– Просто отвечай на вопросы Митча, – сказала она, и я почти перестала плакать, когда она сказала: – Надеюсь, нас не обвинят из-за того, что это ты напоила мальчишку.
К тому времени как первый детектив пришёл взять у меня показания, я была до того выжата, что весь допрос казался мне нелепым набором слов. Язык с трудом двигался, но я, как могла, рассказала всю правду, умолчав лишь о поцелуе, о своём маленьком секрете, ярком эпизоде, теперь поблёкшем. То, что мы совершили, разрушило наш поцелуй, вынудило и его считать ошибкой.
Первый детектив выпытывал детали аварии. Но после того, как Тиг меня поцеловал, мы допили вино и ещё покурили, ночь стала калейдоскопом красок и форм, утративших какой-либо смысл. Я говорила правду, и эта правда укладывалась всего в три слова:
Я не помню.
Я повторяла их снова и снова, мой распухший рот выдавал только гласные. Я-е-ооо-ю. Когда мы ненадолго вышли поесть, всплыло первое явственное воспоминание: лицо миссис Шипли. Писклявый голос Лолли. Эми, Пол плачет.
Я не помнила. Богом клянусь, я ничего не помнила целых шесть дней, вплоть до второго допроса, когда новый, похожий на отца детектив пожал плечами и сказал: Это было на прошлой неделе.
Адвокат улыбнулся, показав голливудские зубы, квадратные, жемчужно-белые на фоне мокрого розового рта.

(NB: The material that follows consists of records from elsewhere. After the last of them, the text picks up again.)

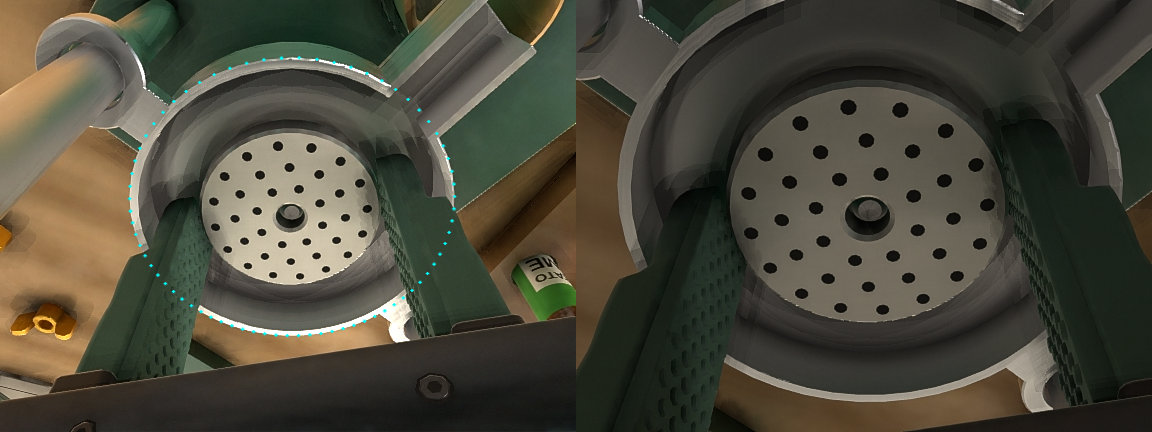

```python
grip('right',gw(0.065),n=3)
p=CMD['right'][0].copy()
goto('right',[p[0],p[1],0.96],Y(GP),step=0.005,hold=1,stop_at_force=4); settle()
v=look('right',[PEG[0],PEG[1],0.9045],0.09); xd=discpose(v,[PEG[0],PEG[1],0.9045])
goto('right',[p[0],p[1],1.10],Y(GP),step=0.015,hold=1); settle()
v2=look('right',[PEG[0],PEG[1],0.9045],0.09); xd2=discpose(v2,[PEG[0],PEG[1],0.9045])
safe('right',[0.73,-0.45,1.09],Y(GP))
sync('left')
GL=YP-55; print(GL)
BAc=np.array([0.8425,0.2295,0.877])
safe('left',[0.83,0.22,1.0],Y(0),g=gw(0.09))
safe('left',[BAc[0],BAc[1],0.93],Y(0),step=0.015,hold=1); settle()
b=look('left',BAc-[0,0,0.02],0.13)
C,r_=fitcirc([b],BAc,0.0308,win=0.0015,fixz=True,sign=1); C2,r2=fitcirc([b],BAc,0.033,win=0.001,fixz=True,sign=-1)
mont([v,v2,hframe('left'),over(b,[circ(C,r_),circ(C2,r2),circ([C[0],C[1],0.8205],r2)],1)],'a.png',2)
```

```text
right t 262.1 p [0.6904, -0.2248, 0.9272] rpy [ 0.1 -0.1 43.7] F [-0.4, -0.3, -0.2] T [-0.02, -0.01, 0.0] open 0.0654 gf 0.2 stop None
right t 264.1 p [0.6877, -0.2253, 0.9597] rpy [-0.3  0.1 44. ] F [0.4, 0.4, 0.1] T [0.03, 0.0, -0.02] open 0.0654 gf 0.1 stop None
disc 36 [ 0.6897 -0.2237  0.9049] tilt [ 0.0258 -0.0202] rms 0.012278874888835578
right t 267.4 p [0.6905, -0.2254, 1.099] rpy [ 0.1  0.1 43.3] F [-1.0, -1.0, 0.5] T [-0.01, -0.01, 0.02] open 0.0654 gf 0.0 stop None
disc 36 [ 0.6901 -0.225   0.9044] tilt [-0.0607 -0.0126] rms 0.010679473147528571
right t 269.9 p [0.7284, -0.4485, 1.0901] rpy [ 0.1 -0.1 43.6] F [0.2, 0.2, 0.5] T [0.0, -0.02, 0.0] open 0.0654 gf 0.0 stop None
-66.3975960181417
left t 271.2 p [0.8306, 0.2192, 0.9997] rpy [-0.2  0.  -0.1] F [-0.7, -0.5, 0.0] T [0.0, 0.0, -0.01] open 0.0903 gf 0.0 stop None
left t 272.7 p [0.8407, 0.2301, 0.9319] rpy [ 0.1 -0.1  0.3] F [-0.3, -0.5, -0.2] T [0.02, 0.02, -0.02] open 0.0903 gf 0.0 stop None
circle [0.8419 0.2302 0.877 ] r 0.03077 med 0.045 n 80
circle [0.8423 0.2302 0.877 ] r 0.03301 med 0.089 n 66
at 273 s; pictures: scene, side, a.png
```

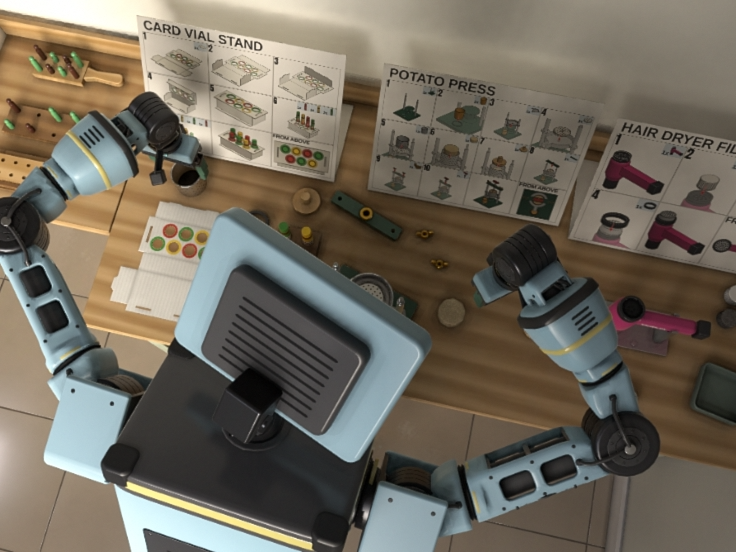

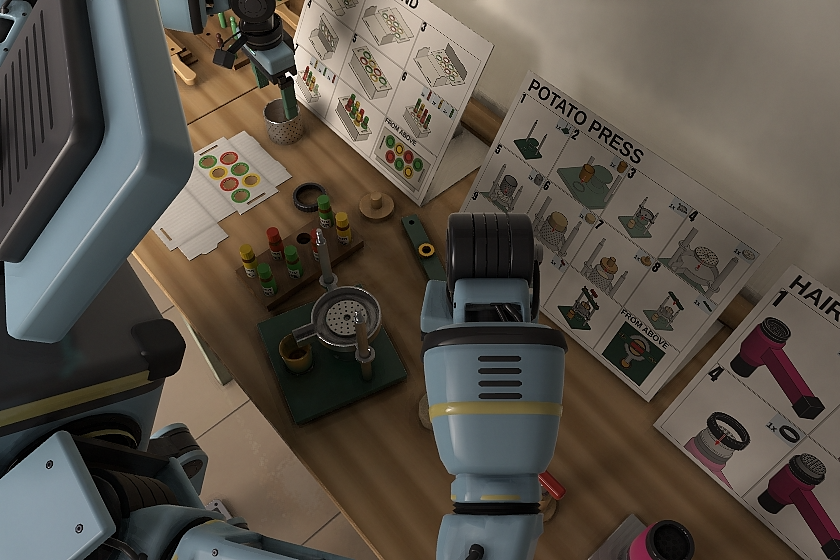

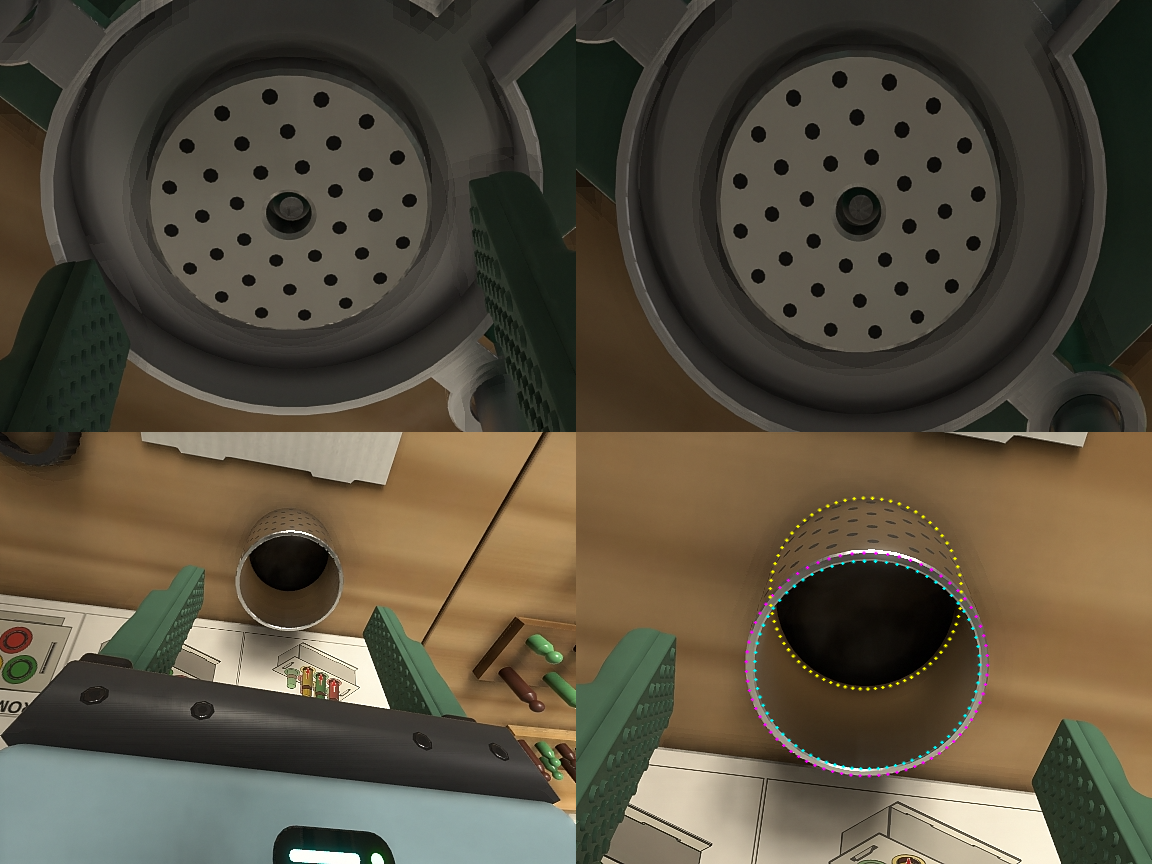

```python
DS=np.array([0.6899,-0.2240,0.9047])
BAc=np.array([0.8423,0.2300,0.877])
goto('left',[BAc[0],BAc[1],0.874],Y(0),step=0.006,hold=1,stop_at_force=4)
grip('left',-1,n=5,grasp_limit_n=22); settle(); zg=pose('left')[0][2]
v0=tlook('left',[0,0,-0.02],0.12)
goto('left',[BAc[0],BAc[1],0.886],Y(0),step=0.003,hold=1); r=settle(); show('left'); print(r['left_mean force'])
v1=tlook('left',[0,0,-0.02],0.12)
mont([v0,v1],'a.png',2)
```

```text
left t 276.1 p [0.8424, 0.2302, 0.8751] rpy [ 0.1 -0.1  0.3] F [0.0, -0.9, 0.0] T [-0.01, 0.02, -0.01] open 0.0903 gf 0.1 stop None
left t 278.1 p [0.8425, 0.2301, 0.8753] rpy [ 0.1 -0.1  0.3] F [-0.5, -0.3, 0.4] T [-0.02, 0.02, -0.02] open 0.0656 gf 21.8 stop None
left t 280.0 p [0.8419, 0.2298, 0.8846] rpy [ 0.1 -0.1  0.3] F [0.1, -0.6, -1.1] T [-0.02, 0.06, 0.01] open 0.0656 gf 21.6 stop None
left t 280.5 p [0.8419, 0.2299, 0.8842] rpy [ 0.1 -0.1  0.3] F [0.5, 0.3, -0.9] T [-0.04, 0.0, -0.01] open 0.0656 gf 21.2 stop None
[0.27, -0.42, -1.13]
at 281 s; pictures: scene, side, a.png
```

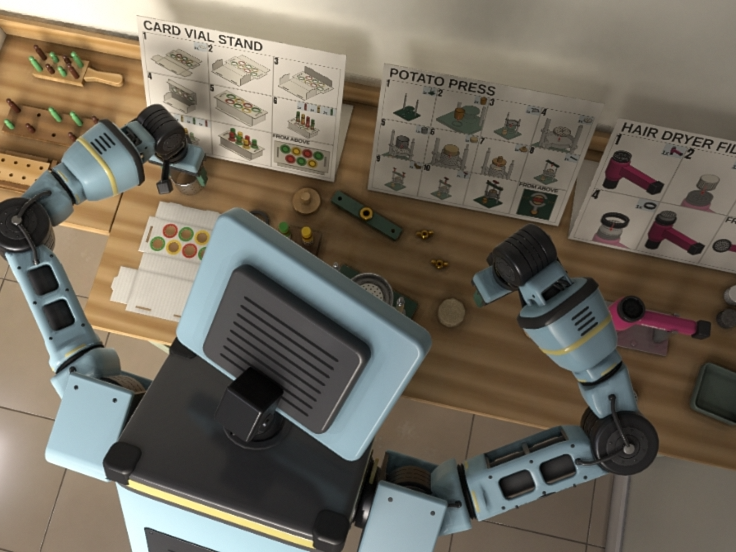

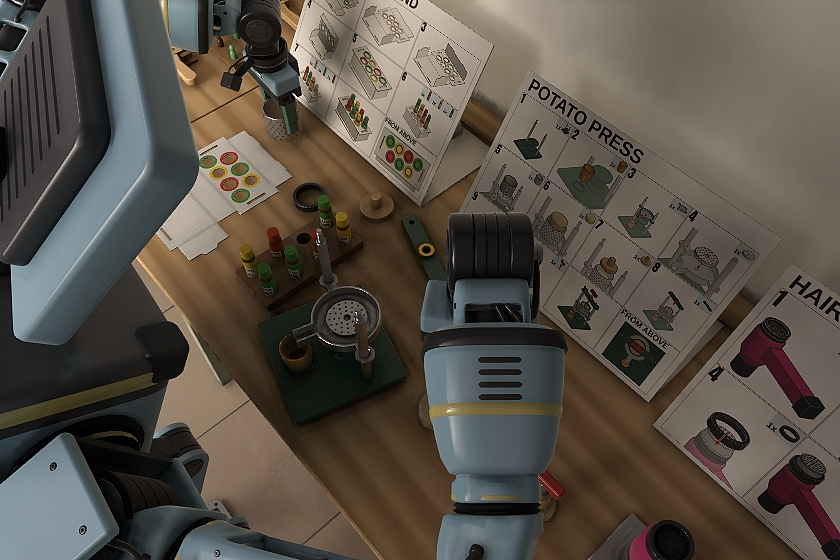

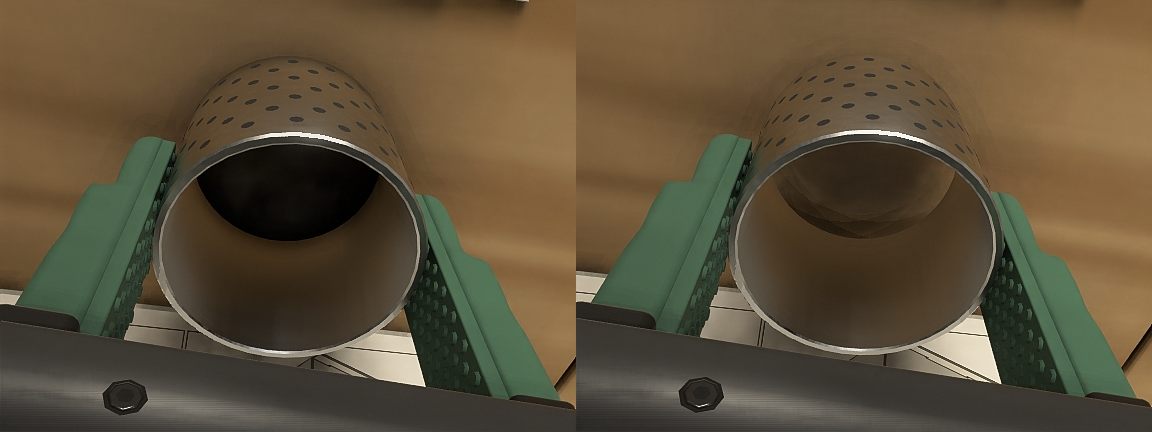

У моих родителей зубы тоже были безупречными, но никто из них не улыбался. Я сидела, как большая глыба, и молчала, хотя язык уже не болел. Он чудесным образом прошёл, как заверил доктор – он сказал, благодаря системе кровеносных сосудов язык всегда восстанавливается очень быстро. Зато болело всё тело. Под одеждой я была как измятый персик, в жёлтых, чёрных, пурпурных, коричневых синяках. Адвокат сказал:
– С прошлой недели ничего не изменилось.
– Давайте ещё раз, – попросил детектив. – Может, всплывёт…
– Она старается. Ходит к доктору, – перебил детектив. – Может, терапия принесёт плоды, и тогда мы с вами свяжемся.
– Её показания могут…
– Да, – вновь оборвал его адвокат. – Я понимаю, для вас будет очень удобно, если она вспомнит. Имея в наличии её показания, вы сможете вынести приговор мальчишке без свидетельств и расследований. Но это не её задача. Её задача – скорее поправиться.
Я опустила глаза, посмотрела на свои руки. На стуле в стороне сидел молодой юрист, с суровым видом что-то записывавший. Напротив него – молодой полицейский, тоже с раскрытым блокнотом. Их присутствие в этой комнате не играло роли. Значимее всего были мой адвокат и детектив. После них – мои родители. Высокий, импозантный отец в сшитом на заказ костюме, стоившем больше, чем зарплата полицейского за месяц, и стройная мама, сидевшая возле меня с очень прямой спиной. Я могла что-то сказать, но, как и лакеи, не имела права голоса. Не имела права ничего решать.
– Моя работа – сидеть здесь и задавать вопросы, пока я не получу ясных показаний, – твёрдо сказал детектив.
– Думаю, Митча это устроит, за пятьсот в час, – заметил отец. Адвокат сдавленно усмехнулся, подняв ладонь вверх.
– Все мы знаем, кто виноват в аварии, – нервно прошипела мать.
Мы знали. За рулём был Тиг. Так сказали родители и адвокат. Так сказала полиция, и это было логично. Машина была его. Он всегда водил.
Кроме одной-единственной ночи. Но об этом я не сказала.
Я умолчала. Но не намеренно. Не как о поцелуе. Просто… умолчала и всё.
Адвокат сказал:
– Вы уже арестовали мальчика.
Я знала, что услышу эти слова, но всё же… Я посмотрела на адвоката, желая увидеть в его взгляде подтверждение, и увидела. Мать положила руку мне на бедро, крепко сжала, и эта хватка втолкнула меня обратно в моё тело. Моя туша вдруг стала больше места, которое на самом деле занимала на диване.